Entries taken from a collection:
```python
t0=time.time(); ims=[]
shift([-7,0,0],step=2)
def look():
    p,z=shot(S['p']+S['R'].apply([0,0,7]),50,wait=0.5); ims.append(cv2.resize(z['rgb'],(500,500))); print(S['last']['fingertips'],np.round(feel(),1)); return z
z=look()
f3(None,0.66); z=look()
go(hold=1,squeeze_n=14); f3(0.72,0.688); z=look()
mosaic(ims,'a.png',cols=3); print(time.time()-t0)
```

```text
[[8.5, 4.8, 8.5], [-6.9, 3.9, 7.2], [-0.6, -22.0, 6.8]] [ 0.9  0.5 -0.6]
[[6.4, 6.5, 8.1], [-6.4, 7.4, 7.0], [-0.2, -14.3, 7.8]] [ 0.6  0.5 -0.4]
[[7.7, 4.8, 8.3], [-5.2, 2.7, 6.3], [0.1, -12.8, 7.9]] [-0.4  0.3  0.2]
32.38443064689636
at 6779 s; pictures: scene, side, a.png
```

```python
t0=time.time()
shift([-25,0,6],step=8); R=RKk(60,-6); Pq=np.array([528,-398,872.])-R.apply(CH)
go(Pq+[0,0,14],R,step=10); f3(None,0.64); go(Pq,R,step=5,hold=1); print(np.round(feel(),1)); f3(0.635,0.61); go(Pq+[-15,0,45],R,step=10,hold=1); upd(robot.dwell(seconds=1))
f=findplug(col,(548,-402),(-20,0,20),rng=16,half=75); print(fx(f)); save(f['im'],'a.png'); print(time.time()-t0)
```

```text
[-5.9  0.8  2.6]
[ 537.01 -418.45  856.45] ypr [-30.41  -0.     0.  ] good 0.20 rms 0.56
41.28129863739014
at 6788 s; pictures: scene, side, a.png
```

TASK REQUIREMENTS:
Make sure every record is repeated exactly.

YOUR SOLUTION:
```python
t0=time.time(); ims=[]
shift([-7,0,0],step=2)
def look():
    p,z=shot(S['p']+S['R'].apply([0,0,7]),50,wait=0.5); ims.append(cv2.resize(z['rgb'],(500,500))); print(S['last']['fingertips'],np.round(feel(),1)); return z
z=look()
f3(None,0.66); z=look()
go(hold=1,squeeze_n=14); f3(0.72,0.688); z=look()
mosaic(ims,'a.png',cols=3); print(time.time()-t0)
```

```text
[[8.5, 4.8, 8.5], [-6.9, 3.9, 7.2], [-0.6, -22.0, 6.8]] [ 0.9  0.5 -0.6]
[[6.4, 6.5, 8.1], [-6.4, 7.4, 7.0], [-0.2, -14.3, 7.8]] [ 0.6  0.5 -0.4]
[[7.7, 4.8, 8.3], [-5.2, 2.7, 6.3], [0.1, -12.8, 7.9]] [-0.4  0.3  0.2]
32.38443064689636
at 6779 s; pictures: scene, side, a.png
```

```python
t0=time.time()
shift([-25,0,6],step=8); R=RKk(60,-6); Pq=np.array([528,-398,872.])-R.apply(CH)
go(Pq+[0,0,14],R,step=10); f3(None,0.64); go(Pq,R,step=5,hold=1); print(np.round(feel(),1)); f3(0.635,0.61); go(Pq+[-15,0,45],R,step=10,hold=1); upd(robot.dwell(seconds=1))
f=findplug(col,(548,-402),(-20,0,20),rng=16,half=75); print(fx(f)); save(f['im'],'a.png'); print(time.time()-t0)
```

```text
[-5.9  0.8  2.6]
[ 537.01 -418.45  856.45] ypr [-30.41  -0.     0.  ] good 0.20 rms 0.56
41.28129863739014
at 6788 s; pictures: scene, side, a.png
```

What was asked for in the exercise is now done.